Они вошли в его дом, когда уже хрипло и ретиво пели по всему селу петухи. В небольшом и некогда уютном помещении, – учительской квартире, – бывшем одновременно и кабинетом, и спальней, и гостиной, теперь всё было перевернуто вверх дном. Наталья Васильевна принялась наводить порядок. Разорванные и смятые ноты, книги с вырванными страницами, груды окурков по углам, на серой дырявой клеёнке были разбросаны зеленый лук, редиска, землистого цвета ломоть хлеба и соленый огурец. Отдельно стоял недопитый стакан чая… Кровать не застелена, постель без какого-либо белья…
– Господи, что же это у вас такое творится? Полный произвол. И заступиться некому?

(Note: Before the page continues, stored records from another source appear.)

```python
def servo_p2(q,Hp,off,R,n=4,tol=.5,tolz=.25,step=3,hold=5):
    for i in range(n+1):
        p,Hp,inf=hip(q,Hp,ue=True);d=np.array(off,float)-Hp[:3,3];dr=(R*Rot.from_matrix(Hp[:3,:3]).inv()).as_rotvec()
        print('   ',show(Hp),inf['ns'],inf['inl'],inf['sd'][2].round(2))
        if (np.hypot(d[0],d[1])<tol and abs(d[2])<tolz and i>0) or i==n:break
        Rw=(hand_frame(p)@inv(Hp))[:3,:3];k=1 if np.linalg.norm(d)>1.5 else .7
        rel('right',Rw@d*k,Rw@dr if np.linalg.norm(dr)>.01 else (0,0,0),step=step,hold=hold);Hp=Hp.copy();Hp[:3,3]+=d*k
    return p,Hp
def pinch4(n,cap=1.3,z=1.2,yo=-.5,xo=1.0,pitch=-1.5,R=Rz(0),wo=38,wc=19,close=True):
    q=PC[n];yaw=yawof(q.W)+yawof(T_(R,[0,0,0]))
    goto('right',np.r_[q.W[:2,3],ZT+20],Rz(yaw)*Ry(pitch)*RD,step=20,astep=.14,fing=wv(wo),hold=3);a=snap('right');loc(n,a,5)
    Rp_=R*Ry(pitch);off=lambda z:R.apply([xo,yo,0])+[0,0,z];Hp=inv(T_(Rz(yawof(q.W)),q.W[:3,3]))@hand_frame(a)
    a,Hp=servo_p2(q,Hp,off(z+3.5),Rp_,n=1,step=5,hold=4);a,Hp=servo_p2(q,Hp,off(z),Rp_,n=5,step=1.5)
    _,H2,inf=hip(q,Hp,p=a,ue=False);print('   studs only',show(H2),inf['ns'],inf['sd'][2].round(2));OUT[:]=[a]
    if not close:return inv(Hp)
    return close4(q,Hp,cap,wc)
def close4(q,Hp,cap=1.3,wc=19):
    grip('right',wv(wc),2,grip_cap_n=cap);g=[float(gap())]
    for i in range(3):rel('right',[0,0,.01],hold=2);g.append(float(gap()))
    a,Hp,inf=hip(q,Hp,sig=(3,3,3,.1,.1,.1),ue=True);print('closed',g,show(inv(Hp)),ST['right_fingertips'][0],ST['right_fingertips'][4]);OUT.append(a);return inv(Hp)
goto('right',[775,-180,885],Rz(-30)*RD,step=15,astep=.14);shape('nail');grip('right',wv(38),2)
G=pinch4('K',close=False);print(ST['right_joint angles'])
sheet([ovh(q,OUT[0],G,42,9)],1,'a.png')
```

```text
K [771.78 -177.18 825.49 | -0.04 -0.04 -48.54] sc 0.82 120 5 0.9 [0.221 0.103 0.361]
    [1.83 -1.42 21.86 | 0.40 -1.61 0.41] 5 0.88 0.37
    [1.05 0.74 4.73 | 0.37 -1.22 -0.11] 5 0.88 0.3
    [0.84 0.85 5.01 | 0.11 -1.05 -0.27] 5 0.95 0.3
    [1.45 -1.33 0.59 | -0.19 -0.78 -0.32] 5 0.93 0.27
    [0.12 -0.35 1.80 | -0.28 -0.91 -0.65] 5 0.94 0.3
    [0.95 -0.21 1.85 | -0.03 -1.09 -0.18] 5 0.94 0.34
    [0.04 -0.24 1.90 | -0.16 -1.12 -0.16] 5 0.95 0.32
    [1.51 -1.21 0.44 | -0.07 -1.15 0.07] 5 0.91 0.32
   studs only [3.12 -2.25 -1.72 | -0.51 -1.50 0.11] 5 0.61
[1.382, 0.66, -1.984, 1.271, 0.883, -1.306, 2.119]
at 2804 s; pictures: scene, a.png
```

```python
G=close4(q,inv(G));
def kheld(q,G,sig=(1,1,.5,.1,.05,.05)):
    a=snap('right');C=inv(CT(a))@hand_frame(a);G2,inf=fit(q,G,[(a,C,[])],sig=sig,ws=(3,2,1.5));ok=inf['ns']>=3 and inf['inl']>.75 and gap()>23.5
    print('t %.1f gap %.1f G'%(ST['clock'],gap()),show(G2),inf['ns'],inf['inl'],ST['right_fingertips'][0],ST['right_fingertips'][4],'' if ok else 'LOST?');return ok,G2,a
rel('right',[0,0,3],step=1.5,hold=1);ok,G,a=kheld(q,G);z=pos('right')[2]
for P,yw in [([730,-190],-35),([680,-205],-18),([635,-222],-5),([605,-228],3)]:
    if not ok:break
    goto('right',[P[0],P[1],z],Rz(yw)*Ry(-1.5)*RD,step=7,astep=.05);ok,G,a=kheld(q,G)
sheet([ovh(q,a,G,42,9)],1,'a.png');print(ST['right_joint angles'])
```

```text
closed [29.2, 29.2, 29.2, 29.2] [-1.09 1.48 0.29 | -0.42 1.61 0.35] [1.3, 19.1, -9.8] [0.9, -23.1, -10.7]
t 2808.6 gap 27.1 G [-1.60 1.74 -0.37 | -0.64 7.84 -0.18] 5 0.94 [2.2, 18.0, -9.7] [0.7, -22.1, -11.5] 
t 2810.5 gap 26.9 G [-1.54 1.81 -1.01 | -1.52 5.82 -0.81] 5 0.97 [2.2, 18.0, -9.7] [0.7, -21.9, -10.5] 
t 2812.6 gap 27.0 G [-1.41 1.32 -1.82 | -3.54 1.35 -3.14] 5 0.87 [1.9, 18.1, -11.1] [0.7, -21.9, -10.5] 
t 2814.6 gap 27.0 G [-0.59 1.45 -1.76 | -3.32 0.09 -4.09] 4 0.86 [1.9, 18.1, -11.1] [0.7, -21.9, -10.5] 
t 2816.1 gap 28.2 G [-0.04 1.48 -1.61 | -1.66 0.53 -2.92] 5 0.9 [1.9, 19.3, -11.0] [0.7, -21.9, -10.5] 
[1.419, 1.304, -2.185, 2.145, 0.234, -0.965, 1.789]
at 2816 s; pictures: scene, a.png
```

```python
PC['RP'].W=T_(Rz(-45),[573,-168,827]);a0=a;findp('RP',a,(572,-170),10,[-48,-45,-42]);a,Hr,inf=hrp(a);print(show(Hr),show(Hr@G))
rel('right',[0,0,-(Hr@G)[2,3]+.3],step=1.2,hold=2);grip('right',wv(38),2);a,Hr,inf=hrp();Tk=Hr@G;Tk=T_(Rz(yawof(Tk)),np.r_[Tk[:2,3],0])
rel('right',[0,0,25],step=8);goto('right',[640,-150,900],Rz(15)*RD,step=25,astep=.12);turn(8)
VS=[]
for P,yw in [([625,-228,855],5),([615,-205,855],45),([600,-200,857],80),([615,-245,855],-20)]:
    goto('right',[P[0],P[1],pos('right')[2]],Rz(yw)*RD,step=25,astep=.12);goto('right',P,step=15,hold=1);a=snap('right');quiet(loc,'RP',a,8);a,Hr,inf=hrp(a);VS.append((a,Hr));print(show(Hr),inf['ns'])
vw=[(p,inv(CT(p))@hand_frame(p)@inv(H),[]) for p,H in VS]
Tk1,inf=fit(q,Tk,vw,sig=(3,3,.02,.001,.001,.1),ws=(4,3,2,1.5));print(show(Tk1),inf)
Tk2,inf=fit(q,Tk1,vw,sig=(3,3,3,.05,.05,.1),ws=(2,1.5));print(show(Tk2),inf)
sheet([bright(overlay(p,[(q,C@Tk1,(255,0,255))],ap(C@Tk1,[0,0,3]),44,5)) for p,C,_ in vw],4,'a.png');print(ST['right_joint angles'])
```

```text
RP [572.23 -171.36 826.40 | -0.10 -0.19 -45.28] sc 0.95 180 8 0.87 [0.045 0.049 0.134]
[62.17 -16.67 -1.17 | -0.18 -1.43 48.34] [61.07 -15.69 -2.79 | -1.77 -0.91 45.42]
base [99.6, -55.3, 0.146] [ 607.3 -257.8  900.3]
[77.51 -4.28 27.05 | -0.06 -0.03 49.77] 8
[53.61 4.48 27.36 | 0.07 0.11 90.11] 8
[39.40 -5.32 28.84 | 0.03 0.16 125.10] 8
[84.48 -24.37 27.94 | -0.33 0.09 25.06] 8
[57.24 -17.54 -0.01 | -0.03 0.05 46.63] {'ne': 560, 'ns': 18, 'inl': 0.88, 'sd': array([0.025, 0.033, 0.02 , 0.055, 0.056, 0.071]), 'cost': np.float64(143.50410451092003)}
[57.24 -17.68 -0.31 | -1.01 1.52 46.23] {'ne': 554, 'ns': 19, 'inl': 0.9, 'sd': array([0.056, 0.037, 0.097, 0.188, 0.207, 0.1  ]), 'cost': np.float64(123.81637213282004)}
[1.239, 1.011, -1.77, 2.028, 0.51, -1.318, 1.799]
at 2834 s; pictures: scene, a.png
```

– Кому я теперь нужен? – грустно и почти смиренно сказал он. – Талант мой умер раньше меня, такая незадача… Теперь я сам себе противен. Не обращай внимания на мои слова, теперь это пустой протест несостоявшегося философа курятника, и не более того… Я когда-то мечтал о том, чтобы все имели равные права, а они сделали всё, чтобы уравнять людей в бесправии… Чтобы бедному было стыдно за свою неизбежную бедность, а богатому страшно за невесть как нажитое богатство. И это называется демократией! – он снова с отвращением плюнул. – Слепая жестокость истории только на первый взгляд кажется такой слепой. Но присмотрись повнимательнее и увидишь, что все её жестокости хорошо продуманы и подогнаны друг под друга, как пазлы, и в такие вот эпохи совершаются вдруг чохом, все сразу. Чтобы польза от них была максимальной. Вот в чем разница подлости прошлого и подлости нынешней. Эти яйцеголовые думают, что если оглушать народ непрекращающейся жестокостью, то он, сердешный, отупеет до такой степени, что никто потом и не вспомнит, что же именно было вначале. Ведь важен результат, а на результат они рассчитывают твердо… Да и придется ли вообще кому-либо что-либо объяснять? Всех прежних разными способами угробят, сведут с ума, запугают, оскотинят, а новые может и вовсе не захотят копаться в этой вонючей грязи прошлого… Решили вот народ поменять. Сталину тоже тогдашний народ не очень-то нравился, но он говорил: «Другого народа у нас нет, так что будем работать с тем, который есть». Нынешних такой подход не устраивает, да и что им – народ? Так, электорат какой-то… Одноразовый народец, который только и нужен со своим мнением аккурат к выборам, а потом про него и вовсе можно забыть, к следующим выборам другой электорат понадобится… Народ, у которого есть только одно право – быть попираемым. Просто жалкое вымирающее население… Нынешние – прогрессисты.